Hobbes also assumed legal limits to sovereign power. He did mention in the introduction to the translation of Thucydides that a mixed contribution of Democracy and Aristocracy deserves primacy over Democracy on the one hand and over Aristocracy on the other. In the Elements of Law, he admits the possibility not of a division of sovereignty but of the division of the administration of sovereignty into monarchist control and an aristocratic and a democratic council. His original opinion was based on the fact that the absolute monarch is by no means obliged, but would do well, to set up an aristocratic or a democratic council, and thus unite the advantages of monarchy with those of Aristocracy and Democracy. Hobbes did recognize the obligatory limitations of sovereignty.
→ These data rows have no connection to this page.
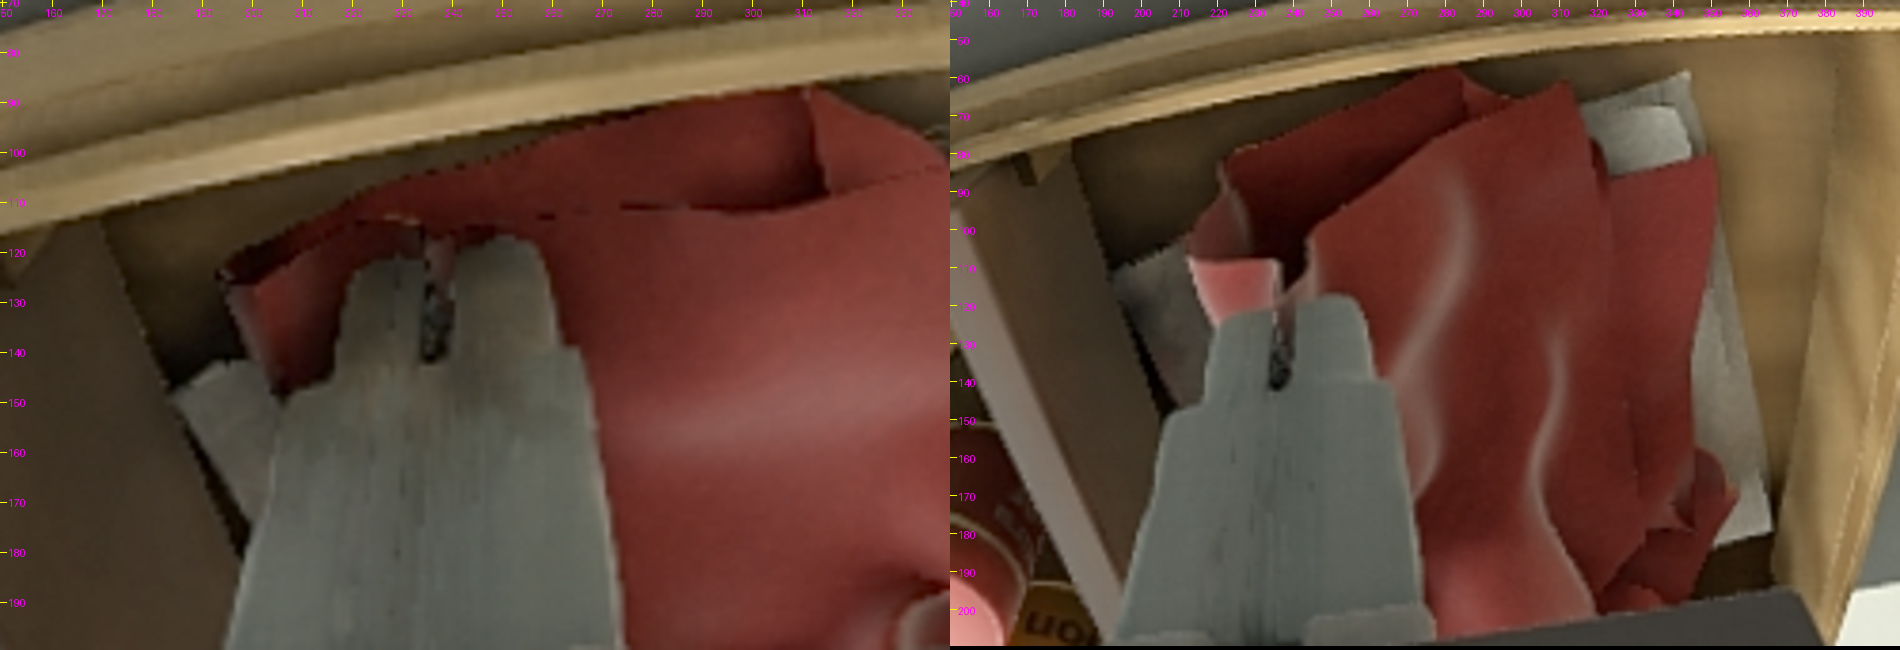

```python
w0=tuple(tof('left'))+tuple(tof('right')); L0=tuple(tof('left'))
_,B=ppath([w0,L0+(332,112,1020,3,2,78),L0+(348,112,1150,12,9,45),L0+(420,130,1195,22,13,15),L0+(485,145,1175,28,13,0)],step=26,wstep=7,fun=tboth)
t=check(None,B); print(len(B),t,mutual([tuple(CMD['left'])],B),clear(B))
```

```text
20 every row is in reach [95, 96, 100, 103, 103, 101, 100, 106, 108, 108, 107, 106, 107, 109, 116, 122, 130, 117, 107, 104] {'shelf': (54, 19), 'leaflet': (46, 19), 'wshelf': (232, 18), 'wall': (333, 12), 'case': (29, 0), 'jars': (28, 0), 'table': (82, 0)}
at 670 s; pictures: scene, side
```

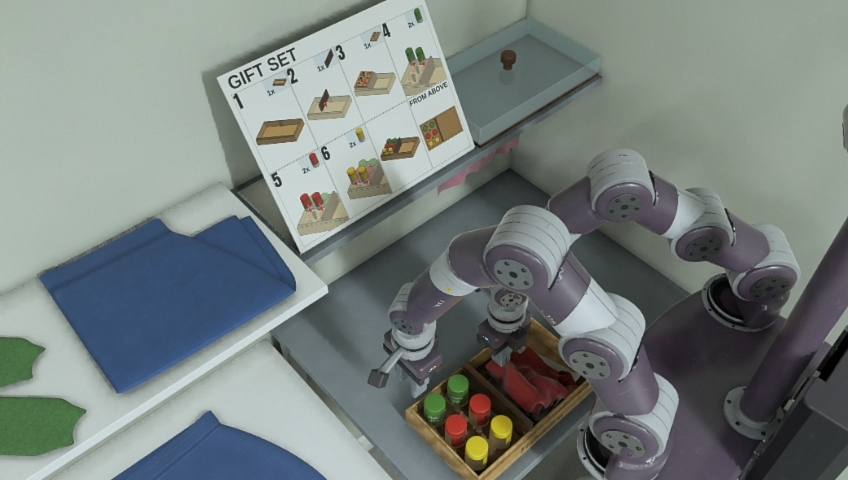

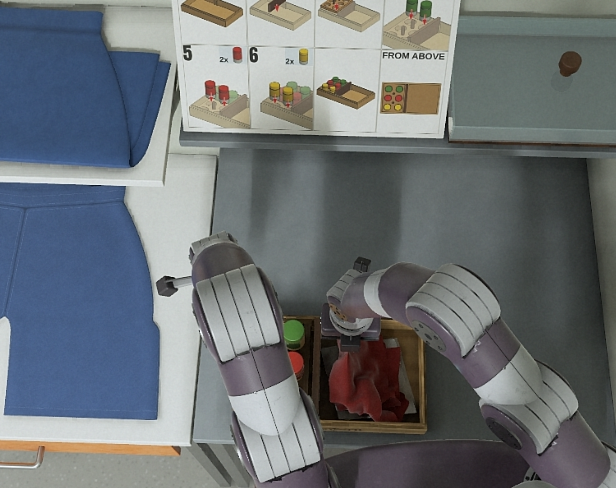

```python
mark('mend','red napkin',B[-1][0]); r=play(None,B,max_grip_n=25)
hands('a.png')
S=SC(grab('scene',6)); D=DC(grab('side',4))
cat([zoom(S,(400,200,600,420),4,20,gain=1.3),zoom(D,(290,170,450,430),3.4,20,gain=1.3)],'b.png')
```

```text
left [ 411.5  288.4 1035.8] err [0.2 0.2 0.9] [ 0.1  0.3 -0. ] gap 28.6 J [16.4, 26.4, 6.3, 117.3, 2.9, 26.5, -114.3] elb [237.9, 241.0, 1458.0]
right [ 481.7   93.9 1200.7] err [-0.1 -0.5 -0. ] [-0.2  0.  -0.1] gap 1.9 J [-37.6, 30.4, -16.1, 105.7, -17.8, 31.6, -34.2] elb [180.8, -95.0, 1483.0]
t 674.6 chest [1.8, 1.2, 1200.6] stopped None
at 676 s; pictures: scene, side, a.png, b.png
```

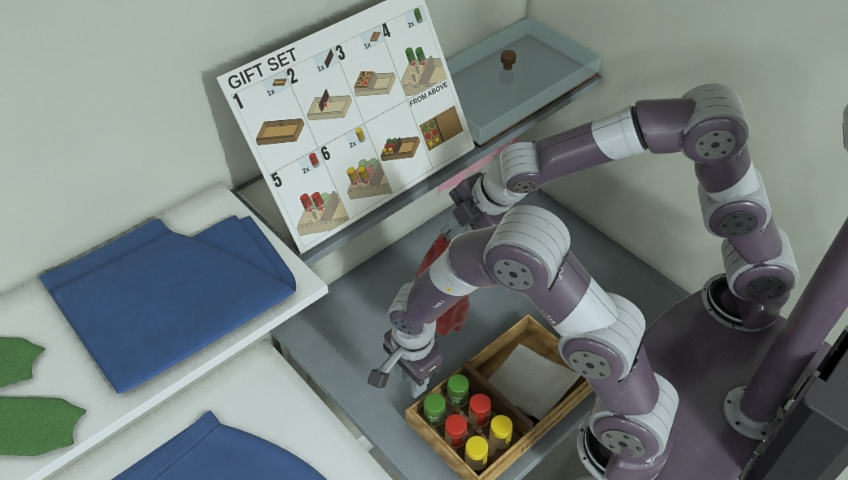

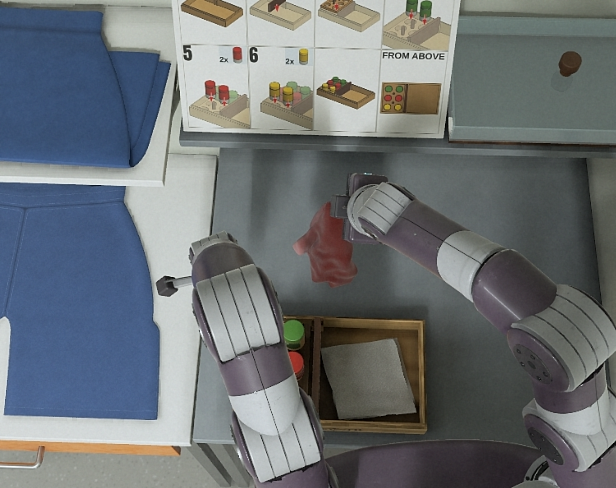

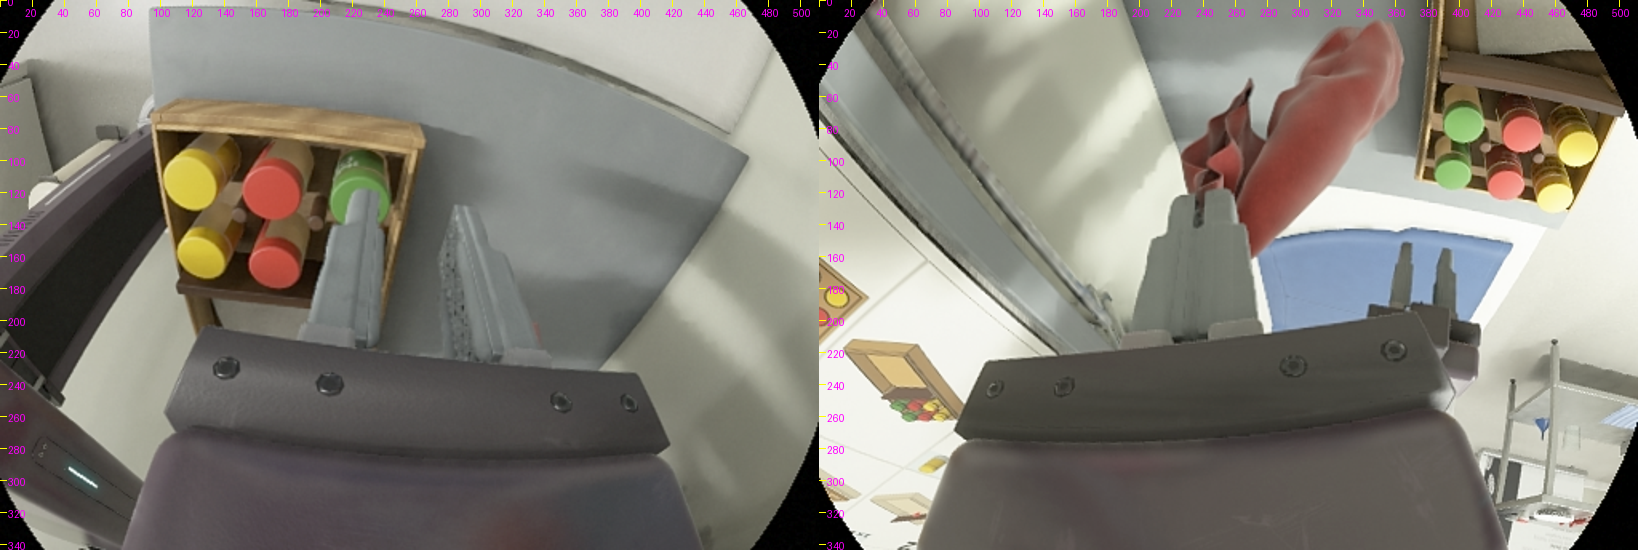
Although it is true that in all the three presentations he rejected the view that sovereign is bound by Civil laws, and even the view that the sovereign nay be under given conditions be called to account by the subjects; but originally he did not espouse sovereignty as nearly so absolute as it is seen in the Leviathan. Finally he considered that the sovereign has no obligation of any kind; for the law of nature, which is apparently binding on the sovereign, takes on full binding force only by the command of the sovereign; and no one can be bound to himselfe; because he that can bind, can release; and therefore he that is bound to himselfe onely, is not bound. Hobbes asserts that the law of nature is obligatory not only on the basis of a sovereign command but also as ‘delivered in the word of God’. But later, according to his own assertion, the word of God itself becomes binding only on the basis of sovereign command. The theory of the Elements of Law contradicts this; as according to it natural law is binding not only by the reason of revelation but also on account of the natural knowledge of God, and thus obliges all men as rational beings and in particular the sovereign. As far as the duties of the sovereign are concerned, Hobbes originally mentions solicitude for the eternal salvation of the subjects.